Louisville, KY based Baptist Health has contacted 880 patients that some of their protected health information may have been obtained by by hackers.
The PHI violation was found on October 3, 2017, when irregular activity was discovered on the email account of an employee. Baptist Health was able to determine that a third party sent a phishing email to the member of staff, who replied and disclosed login credentials allowing the email account to be compromised.
Those login details were then used by an unknown individual to gain access the email account. The email account contained the protected health information of 880 patients, although it is not clear if any of the emails were seen. The motive behind the cyberattack may not have been to gain access to sensitive data.
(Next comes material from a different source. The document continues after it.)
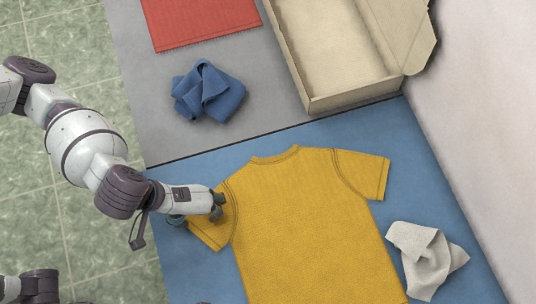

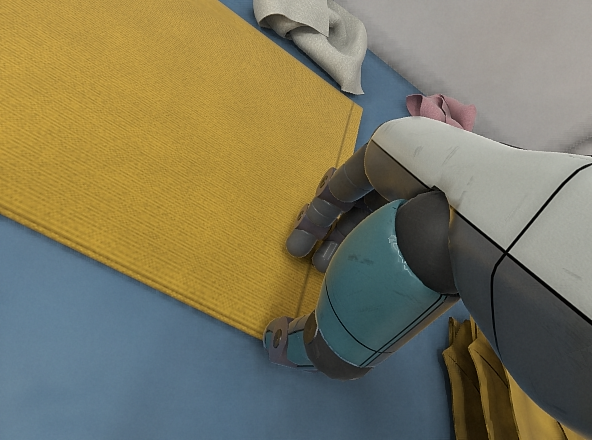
What is clear, is access was used to broadcast further phishing emails to other email accounts. Following the finding the breach, Baptist Health responded quickly to restrict the potential for harm and disabled the affected email accounts and carried out a password reset to stop further unauthorized access.
Due to the steps taken by the hacker once access to the account was obtained, Baptist Health does not believe any information included in the emails has been used improperly.
An audit of all emails in the account showed the types of information possibly compromised included names, medical record numbers, dates of birth, clinical history, and treatment information. A small number of Social Security numbers were also exposed.
Since PHI access and misuse cannot be ruled out with any certainty, all 880 patients affected by the breach have been alerted and patients whose Social Security numbers were exposed have been offered free credit monitoring and identity theft protection services for one year.
Employees have also received extra training in relation to phishing emails, and the login process for remote access has been enhanced to stop similar breaches from happening in the future.